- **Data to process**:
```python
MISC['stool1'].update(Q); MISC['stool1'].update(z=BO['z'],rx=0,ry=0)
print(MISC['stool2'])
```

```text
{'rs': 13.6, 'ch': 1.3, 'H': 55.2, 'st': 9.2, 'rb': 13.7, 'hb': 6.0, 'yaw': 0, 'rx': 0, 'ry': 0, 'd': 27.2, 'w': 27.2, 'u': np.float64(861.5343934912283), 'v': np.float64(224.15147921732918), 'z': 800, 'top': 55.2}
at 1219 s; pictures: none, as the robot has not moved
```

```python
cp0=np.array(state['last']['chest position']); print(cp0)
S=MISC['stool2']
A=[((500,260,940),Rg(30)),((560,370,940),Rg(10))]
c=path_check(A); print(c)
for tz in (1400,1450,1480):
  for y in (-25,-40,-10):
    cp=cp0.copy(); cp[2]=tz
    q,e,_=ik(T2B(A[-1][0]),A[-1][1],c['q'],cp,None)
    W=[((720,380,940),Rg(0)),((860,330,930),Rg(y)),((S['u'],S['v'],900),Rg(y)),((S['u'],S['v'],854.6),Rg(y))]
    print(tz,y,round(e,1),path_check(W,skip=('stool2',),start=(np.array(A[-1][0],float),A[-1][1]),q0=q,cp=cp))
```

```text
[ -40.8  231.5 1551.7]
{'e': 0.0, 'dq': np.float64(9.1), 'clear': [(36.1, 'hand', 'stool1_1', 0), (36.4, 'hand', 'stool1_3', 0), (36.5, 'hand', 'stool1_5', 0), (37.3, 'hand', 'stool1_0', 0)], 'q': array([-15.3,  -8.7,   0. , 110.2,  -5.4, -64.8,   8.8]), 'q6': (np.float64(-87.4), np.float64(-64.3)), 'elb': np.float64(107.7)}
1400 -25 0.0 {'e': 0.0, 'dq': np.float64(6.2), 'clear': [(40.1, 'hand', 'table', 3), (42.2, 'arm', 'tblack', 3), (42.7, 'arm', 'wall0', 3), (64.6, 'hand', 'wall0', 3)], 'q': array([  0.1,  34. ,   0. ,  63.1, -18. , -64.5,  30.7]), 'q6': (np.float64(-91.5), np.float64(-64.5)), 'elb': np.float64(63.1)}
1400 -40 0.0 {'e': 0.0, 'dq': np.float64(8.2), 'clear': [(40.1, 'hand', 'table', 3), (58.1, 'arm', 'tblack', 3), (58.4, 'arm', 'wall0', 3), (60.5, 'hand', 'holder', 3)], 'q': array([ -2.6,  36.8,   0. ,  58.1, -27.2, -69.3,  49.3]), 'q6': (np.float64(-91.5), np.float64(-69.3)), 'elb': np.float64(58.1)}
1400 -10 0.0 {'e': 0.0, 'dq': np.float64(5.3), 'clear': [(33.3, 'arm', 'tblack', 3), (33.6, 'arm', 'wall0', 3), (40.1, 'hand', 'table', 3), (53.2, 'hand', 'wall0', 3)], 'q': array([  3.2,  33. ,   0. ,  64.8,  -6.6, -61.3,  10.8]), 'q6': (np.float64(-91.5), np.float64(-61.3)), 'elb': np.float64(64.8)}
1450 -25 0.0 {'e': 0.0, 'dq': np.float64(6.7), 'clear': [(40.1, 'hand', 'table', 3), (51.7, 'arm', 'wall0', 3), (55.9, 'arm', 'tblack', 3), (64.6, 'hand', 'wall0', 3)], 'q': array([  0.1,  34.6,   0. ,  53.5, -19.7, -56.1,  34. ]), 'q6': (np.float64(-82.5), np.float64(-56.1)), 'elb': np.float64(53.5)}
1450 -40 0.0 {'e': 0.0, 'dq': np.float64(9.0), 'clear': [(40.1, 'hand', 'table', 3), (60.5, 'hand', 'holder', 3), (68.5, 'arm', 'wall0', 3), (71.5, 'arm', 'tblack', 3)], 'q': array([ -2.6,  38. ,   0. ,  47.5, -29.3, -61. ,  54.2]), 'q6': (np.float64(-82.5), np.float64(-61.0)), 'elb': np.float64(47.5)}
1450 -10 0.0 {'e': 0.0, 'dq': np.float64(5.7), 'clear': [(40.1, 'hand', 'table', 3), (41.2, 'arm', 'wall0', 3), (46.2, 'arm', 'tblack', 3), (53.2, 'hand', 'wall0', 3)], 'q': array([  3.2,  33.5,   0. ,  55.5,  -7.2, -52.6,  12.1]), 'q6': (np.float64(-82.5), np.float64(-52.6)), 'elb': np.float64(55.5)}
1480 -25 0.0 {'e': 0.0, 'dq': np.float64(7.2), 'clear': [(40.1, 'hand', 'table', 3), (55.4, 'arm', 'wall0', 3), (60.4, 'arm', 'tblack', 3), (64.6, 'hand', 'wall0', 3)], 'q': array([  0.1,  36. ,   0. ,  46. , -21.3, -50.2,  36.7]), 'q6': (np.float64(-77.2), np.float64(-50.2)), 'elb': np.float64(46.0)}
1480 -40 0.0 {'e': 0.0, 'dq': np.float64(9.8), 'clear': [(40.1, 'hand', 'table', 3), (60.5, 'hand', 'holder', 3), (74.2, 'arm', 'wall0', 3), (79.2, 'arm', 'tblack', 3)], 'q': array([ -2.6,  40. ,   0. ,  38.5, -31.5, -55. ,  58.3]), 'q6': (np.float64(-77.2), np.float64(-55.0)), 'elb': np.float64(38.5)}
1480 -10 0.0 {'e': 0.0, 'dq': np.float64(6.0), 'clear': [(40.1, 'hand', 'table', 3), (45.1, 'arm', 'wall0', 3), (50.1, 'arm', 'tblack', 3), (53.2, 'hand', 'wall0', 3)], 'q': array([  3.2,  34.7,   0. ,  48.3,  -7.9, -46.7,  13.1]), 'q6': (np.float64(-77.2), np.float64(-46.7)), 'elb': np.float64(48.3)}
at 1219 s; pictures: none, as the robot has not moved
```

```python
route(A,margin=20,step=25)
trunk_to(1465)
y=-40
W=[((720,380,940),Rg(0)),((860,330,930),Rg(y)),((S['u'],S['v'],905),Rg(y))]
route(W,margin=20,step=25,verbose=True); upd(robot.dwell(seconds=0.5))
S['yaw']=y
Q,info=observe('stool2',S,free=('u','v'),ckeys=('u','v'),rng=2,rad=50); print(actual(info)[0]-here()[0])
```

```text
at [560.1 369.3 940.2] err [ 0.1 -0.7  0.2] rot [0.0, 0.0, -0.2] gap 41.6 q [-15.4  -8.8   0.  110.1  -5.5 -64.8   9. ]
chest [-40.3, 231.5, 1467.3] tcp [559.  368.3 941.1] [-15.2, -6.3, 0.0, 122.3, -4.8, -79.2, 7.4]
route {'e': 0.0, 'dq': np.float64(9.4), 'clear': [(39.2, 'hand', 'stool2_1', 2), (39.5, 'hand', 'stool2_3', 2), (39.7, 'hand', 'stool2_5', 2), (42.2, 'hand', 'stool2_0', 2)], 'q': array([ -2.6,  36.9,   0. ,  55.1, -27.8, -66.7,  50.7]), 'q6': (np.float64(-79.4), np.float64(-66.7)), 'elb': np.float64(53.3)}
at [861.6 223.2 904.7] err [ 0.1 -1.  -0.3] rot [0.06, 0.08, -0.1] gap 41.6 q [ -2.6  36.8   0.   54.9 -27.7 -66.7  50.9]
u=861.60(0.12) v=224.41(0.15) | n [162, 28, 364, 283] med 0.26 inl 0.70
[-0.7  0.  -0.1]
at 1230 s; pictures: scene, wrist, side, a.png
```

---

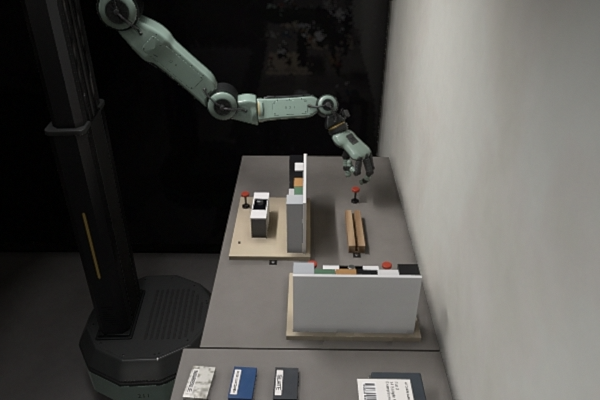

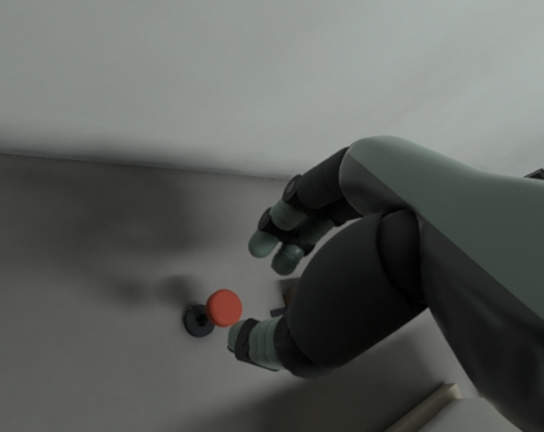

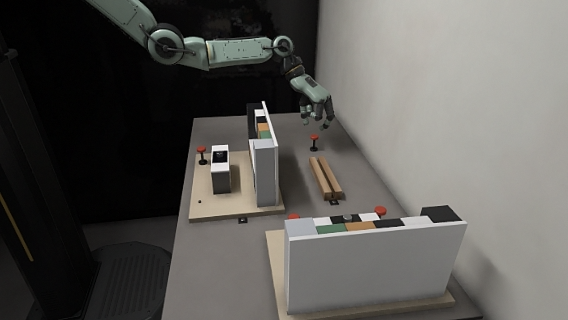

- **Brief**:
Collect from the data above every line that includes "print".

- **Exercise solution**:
print(MISC['stool2'])
cp0=np.array(state['last']['chest position']); print(cp0)
c=path_check(A); print(c)
    print(tz,y,round(e,1),path_check(W,skip=('stool2',),start=(np.array(A[-1][0],float),A[-1][1]),q0=q,cp=cp))
Q,info=observe('stool2',S,free=('u','v'),ckeys=('u','v'),rng=2,rad=50); print(actual(info)[0]-here()[0])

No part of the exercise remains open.